Is it true that most in-house, acquiring editors only read the first chapter of the manuscripts they are considering for publication, if that?
Sometimes. Look at it this way. If you pick up a novel or a nonfiction book at your local bookstore, skim the first chapter and hate it, or find it boring, are you going to buy that book? Probably not. Book editors feel the same way. They are very busy people and often have piles of unread manuscripts stacked up in their office. Even when they receive a manuscript from a top literary agent, if the material doesn’t grab them quickly, at least by the end of the first chapter, chances are they will reject it.
First Chapter = First Impression = Your Hook
What’s the lesson here for all writers?

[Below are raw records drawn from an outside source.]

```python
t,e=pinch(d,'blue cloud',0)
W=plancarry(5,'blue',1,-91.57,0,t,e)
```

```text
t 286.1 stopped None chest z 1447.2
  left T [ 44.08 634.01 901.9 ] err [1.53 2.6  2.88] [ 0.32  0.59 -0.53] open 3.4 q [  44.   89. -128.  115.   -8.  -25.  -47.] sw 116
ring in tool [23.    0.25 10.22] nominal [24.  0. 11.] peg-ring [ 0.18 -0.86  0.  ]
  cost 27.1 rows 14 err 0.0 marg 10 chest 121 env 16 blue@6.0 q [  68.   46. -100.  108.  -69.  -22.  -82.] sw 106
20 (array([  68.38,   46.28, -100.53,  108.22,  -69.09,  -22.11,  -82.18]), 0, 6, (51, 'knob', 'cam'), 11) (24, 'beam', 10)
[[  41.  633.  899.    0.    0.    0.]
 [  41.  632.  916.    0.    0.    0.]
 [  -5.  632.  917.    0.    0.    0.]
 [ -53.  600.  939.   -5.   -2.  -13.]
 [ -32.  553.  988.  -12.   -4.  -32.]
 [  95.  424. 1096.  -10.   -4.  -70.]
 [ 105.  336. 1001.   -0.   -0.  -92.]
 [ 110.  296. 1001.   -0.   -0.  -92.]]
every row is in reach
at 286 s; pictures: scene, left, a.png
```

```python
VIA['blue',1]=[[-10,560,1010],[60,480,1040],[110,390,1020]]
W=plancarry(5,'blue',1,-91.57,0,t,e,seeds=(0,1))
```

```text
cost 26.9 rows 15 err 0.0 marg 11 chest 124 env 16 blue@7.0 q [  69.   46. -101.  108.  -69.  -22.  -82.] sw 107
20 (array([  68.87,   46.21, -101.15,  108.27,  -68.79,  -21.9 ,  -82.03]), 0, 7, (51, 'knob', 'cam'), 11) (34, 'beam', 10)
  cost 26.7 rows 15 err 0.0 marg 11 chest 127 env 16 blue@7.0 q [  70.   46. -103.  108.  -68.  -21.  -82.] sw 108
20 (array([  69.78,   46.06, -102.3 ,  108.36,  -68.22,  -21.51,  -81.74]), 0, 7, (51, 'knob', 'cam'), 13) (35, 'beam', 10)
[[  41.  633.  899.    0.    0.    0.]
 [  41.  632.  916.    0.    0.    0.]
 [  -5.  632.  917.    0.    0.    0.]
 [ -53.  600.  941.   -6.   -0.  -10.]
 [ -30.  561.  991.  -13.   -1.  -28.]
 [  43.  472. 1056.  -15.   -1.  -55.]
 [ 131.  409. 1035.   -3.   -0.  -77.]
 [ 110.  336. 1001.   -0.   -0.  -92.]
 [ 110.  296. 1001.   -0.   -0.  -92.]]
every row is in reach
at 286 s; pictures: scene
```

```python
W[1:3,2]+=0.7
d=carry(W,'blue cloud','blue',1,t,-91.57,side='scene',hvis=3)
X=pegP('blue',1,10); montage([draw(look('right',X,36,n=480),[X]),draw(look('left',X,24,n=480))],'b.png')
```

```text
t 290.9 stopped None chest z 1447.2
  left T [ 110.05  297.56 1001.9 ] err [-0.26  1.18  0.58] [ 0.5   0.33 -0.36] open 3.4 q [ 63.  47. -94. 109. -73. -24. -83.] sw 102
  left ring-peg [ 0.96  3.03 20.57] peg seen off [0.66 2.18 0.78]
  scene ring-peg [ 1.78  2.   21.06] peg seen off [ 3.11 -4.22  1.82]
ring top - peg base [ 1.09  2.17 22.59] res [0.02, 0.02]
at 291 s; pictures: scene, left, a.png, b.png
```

It’s simple. Whether you are writing fiction or nonfiction, pay close attention to your opening—your first sentence, your first paragraphs, your first chapter. With fiction, you want your opening paragraph to entice your readers, surprise them, scare them or make them laugh, make them feel something right away. With nonfiction, tell your reader what your book is about, why it is different from other books on this subject, what’s in it for the reader and maybe even why you decided to write it. Keep in mind “the beauty of brevity,” which E.B.White emphasizes, and try to keep your prose, clear, clean and accurate.
“Vigorous writing is concise. A sentence should contain no unnecessary words, a paragraph no unnecessary sentences, for the same reason that a drawing should have no unnecessary lines and a machine no unnecessary parts. This requires not that the writer make all sentences short or avoid all detail and treat subjects only in outline, but that every word tell,” says William Strunk, Jr. in The Elements of Style.
Those words are as true today as they were when he first wrote them in 1919.
Making It Appear Easy Is Hard Work
This advice applies to all writers—whether self-publishing or looking for a trade publisher. “Easy reading is damn hard writing,” said Nathanial Hawthorne. And putting in the hard work is always worth it, in my experience. Some things never change.